The Condon Report was scrutinized by members from the National Academy of Sciences to ensure its accuracy. Among the reviewers was H. Richard Crane, a distinguished professor of physics from the University of Michigan.
Crane and his colleagues concluded that the Condon Report got it right—that UFOs weren’t worth more scientific investigation, and most of what people were seeing was highly explainable.
But tucked into Crane’s archived papers at the Bentley are letters from Condon, on which Crane is copied, which speak to one of the more controversial aspects of the report: a memo by Condon Committee member Robert J. Low, an assistant dean at the University of Colorado.
Low’s memo, dated in 1966, assured University of Colorado administrators that they could expect the study to find that UFO observations have no basis in reality. The memo raised doubts about the project’s objectivity, and copies of the memo were leaked to the press. Look magazine ran a highly publicized article about it.
Controversy or no, the Air Force acquiesced to the report’s findings, and Project Blue Book was shut down in 1969.

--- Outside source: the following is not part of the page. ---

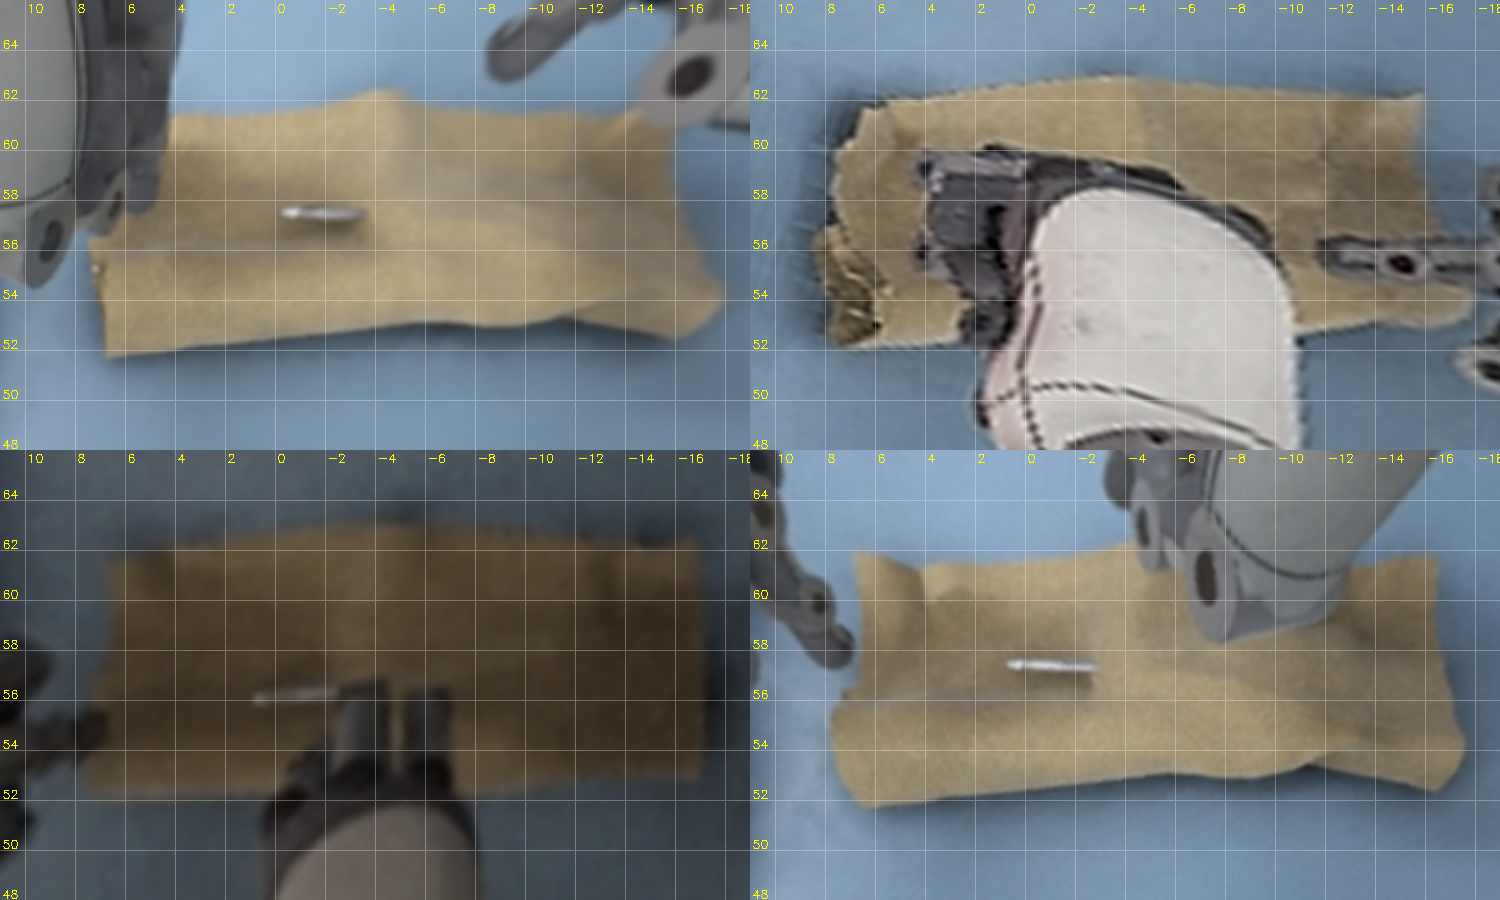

UFO sightings continue to this day, and in June 2021, an unclassified report was released to Congress about Unidentified Aerial Phenomena (AEP)—a.k.a. UFOs. The report confirms sightings by credible military personnel of objects that behave in ways that defy explanation and “may require additional scientific knowledge.”
Once again, the door is open for further investigation.
In the archived collection of U.S. Representative William D. Ford is a 1965 letter from 14-year-old Gregory Gulyas who says he thinks “75 percent of UFO sightings are from other planets, most likely from Mars” and urges Ford to “try to ask the Senate to form a comittie [sic] to investigate UFOs for five years and publish their findings monthly in all major papers of the country.”
Ford’s response to Gulyas commends the boy’s curiosity. “You are to be complimented on having a young inquisitive mind,” he writes. “Your belief that life exists on another planet…is supported by the fact that there are numerous solar systems like our own.
“Is Earth as unique as one grain of red sand in a white sandy beach?”